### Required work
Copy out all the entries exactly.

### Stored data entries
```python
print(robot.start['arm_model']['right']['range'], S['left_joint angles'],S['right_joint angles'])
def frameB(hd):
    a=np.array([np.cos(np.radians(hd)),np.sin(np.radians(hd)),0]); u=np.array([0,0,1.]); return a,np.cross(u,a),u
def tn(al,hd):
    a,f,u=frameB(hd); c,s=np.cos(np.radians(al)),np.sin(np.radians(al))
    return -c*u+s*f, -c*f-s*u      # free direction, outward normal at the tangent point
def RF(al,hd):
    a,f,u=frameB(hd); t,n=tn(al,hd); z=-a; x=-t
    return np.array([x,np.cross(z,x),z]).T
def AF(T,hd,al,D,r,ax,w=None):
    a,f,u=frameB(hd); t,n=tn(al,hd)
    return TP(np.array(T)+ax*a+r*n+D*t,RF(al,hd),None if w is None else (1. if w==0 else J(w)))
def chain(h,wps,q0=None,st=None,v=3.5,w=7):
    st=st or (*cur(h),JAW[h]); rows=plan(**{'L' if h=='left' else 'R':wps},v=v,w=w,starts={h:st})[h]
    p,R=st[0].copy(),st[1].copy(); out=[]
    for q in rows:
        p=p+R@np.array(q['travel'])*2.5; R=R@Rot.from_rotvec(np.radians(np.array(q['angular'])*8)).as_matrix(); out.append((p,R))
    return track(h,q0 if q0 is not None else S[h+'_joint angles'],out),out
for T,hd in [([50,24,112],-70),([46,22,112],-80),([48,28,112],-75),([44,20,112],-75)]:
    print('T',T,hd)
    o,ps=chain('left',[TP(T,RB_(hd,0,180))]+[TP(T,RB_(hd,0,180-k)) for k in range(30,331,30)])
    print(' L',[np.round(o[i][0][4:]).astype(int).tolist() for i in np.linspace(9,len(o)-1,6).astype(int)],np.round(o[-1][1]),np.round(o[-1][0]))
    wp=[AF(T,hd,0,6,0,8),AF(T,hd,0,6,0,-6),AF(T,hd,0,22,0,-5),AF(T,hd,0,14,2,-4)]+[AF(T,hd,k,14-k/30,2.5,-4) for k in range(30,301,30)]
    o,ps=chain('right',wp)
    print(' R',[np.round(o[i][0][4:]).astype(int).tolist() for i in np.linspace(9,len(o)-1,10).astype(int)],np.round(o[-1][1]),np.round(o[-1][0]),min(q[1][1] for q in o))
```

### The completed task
```python
print(robot.start['arm_model']['right']['range'], S['left_joint angles'],S['right_joint angles'])
def frameB(hd):
    a=np.array([np.cos(np.radians(hd)),np.sin(np.radians(hd)),0]); u=np.array([0,0,1.]); return a,np.cross(u,a),u
def tn(al,hd):
    a,f,u=frameB(hd); c,s=np.cos(np.radians(al)),np.sin(np.radians(al))
    return -c*u+s*f, -c*f-s*u      # free direction, outward normal at the tangent point
def RF(al,hd):
    a,f,u=frameB(hd); t,n=tn(al,hd); z=-a; x=-t
    return np.array([x,np.cross(z,x),z]).T
def AF(T,hd,al,D,r,ax,w=None):
    a,f,u=frameB(hd); t,n=tn(al,hd)
    return TP(np.array(T)+ax*a+r*n+D*t,RF(al,hd),None if w is None else (1. if w==0 else J(w)))
def chain(h,wps,q0=None,st=None,v=3.5,w=7):
    st=st or (*cur(h),JAW[h]); rows=plan(**{'L' if h=='left' else 'R':wps},v=v,w=w,starts={h:st})[h]
    p,R=st[0].copy(),st[1].copy(); out=[]
    for q in rows:
        p=p+R@np.array(q['travel'])*2.5; R=R@Rot.from_rotvec(np.radians(np.array(q['angular'])*8)).as_matrix(); out.append((p,R))
    return track(h,q0 if q0 is not None else S[h+'_joint angles'],out),out
for T,hd in [([50,24,112],-70),([46,22,112],-80),([48,28,112],-75),([44,20,112],-75)]:
    print('T',T,hd)
    o,ps=chain('left',[TP(T,RB_(hd,0,180))]+[TP(T,RB_(hd,0,180-k)) for k in range(30,331,30)])
    print(' L',[np.round(o[i][0][4:]).astype(int).tolist() for i in np.linspace(9,len(o)-1,6).astype(int)],np.round(o[-1][1]),np.round(o[-1][0]))
    wp=[AF(T,hd,0,6,0,8),AF(T,hd,0,6,0,-6),AF(T,hd,0,22,0,-5),AF(T,hd,0,14,2,-4)]+[AF(T,hd,k,14-k/30,2.5,-4) for k in range(30,301,30)]
    o,ps=chain('right',wp)
    print(' R',[np.round(o[i][0][4:]).astype(int).tolist() for i in np.linspace(9,len(o)-1,10).astype(int)],np.round(o[-1][1]),np.round(o[-1][0]),min(q[1][1] for q in o))
```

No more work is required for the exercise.